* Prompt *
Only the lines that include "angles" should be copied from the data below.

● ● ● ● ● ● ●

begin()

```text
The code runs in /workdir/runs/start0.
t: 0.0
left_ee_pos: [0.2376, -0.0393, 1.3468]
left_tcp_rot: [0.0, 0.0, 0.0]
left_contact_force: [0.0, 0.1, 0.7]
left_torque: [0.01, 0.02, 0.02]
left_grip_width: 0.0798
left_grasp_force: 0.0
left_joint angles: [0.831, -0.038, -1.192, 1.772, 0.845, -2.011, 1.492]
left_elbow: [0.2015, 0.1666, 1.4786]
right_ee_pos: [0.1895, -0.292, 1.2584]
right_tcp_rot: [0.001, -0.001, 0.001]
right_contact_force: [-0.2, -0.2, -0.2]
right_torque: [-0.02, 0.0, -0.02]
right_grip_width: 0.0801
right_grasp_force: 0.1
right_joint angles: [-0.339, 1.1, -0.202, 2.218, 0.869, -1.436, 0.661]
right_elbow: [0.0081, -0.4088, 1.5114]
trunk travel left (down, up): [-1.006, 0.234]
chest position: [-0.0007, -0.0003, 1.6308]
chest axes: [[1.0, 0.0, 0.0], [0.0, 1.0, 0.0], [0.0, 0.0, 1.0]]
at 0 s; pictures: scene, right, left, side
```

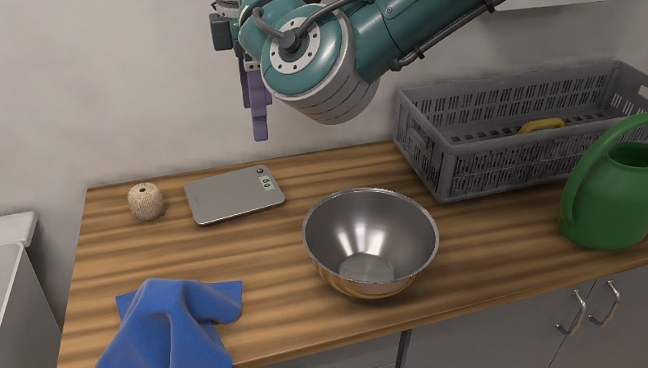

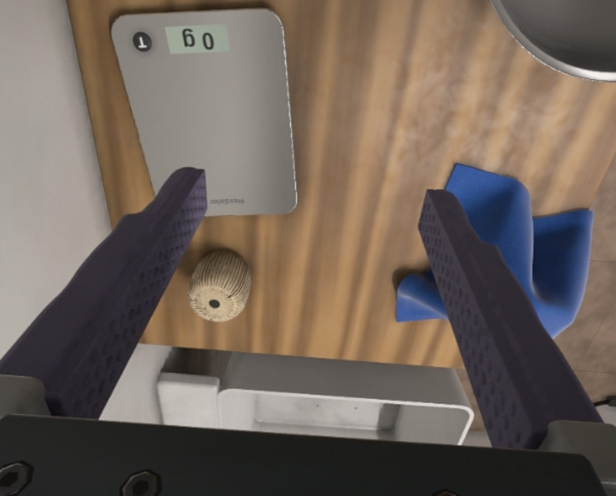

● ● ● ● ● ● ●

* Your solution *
left_joint angles: [0.831, -0.038, -1.192, 1.772, 0.845, -2.011, 1.492]
right_joint angles: [-0.339, 1.1, -0.202, 2.218, 0.869, -1.436, 0.661]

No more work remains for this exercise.